Try and Try Again
Situasi sepi, aman, dan nyaman sangat mendukung aktivitas mereka berdua. Tak ada seorang pun tahu dan mengusik mereka. Benar-benar kondusif! Seolah rumah itu dipersiapkan untuk mereka dalam rangka merajut khayal masa depan.
Apa yang pernah mereka pelajari bersama beberapa saat silam, terulang kembali perlahan-lahan. Pemanasan berlangsung dengan sempurna. Tongue kiss play yang mereka pelajari bersama secara alami dan otodidak ternyata telah berhasil meningkatkan kualitas kebersamaan.
Netra Anye mengerjap indah dan berbinar-binar kala sergap demi sergap itu menari-nari menelusuri lorong sepi dengan begitu indah. Pertemuan terjeda beberapa saat ternyata meletupkan rindu menggebu hingga mereka melupa. Sesap nikmat yang mengisi relung rindu itu sampai pada puncak ancala. Rasa resah melazuardi menuju giri pun mereguk manis surgawi.
Di sofa baru itulah mereka menyelesaikan babak awal pertandingan. Sejenak mereka terperangah ketika tiba di atas puncak ardi abadi. Tangis dan rintih lirih pun pecah, antara bahagia dan nelangsa! Bahagia karena sejuta rasa tak tersisa, sementara sadar diri bahwa kini bukan lagi insan suci. Sang kekasih telah meneteskan noda beraroma cinta.
Anye tergugu! Jalu mendekap erat sang pujaan yang kini telah berpadu menyatu dengan raganya! Digiringnya sang kekasih untuk tidak menyesali kejadian yang menimpa. Karena sejujurnya begitu manusiawi, meski simbol kedewasaan itu datang tak diundang. Serentetan finishing diselesaikannya dengan paripurna sehingga justru menjadi kenangan termanis di dalam hidup mereka. Bukan untuk disesali, melainkan untuk dikenang dan dipertahankan sampai tutup usia nanti!

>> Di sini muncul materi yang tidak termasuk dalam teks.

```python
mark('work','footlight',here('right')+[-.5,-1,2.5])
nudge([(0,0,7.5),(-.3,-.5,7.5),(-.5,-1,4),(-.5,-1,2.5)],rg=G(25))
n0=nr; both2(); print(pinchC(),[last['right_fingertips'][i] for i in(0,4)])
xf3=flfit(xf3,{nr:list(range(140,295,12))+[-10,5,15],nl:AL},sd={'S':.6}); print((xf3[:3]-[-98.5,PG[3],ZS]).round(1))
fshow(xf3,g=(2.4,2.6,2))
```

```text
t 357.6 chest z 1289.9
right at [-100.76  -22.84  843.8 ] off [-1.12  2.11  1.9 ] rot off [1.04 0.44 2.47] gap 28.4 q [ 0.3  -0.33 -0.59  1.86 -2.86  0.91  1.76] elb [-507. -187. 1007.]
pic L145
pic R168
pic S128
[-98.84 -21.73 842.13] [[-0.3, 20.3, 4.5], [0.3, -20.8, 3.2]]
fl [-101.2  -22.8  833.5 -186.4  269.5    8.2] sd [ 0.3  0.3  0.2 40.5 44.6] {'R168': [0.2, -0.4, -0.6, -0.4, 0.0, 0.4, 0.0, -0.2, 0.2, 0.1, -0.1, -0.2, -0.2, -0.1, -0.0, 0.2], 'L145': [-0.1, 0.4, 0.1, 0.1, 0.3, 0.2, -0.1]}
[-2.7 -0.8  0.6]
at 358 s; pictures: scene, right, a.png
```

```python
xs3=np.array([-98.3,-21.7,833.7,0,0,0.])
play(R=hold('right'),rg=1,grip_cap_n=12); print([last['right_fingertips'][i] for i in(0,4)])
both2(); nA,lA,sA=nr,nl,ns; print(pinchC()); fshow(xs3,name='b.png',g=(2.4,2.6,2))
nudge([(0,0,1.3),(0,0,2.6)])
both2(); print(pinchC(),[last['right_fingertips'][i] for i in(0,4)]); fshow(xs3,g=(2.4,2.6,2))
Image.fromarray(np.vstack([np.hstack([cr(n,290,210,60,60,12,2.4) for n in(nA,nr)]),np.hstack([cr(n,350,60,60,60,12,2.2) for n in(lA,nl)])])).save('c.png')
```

Anye yang semula merasa terpuruk karena menganggap diri tak pandai menjaga raga itu diperlakukan secara manis bak seorang dewi. Dilayani, dimanjakan, dan disayangi dengan sepenuh hati. Jalu begitu pandai memperlakukan sang bidadari sehingga meski telah ternoda justru merasa istimewa. Jalu sungguh jago! Usia boleh muda, tetapi justru tampak sangat dewasa di hadapan sang kekasih.
Jalu memapah permaisuri memindahkan menuju bed di dalam kamar pribadi. Diselesaikannya dengan gentle apa yang telah dimulai. Detik demi detik merambat bersama janji-janji manis dan tarian jemari yang membawanya berlayar ke pelbagai teritori. Petualangan berakhir dengan kelelahan tiada tara. Keduanya terempas pada bentala tak berpenghuni.
“Hari ini Sabtu, 10 Januari 1998, Anye!” ketika aku berhasil mendaratkan roket di pucuk kepala pulau menghijau penuh rerumputan liar itu. Begitu tulisnya pada diary yang sengaja selalu disimpan di dalam tas ranselnya.
“Jalu …,” lirihnya.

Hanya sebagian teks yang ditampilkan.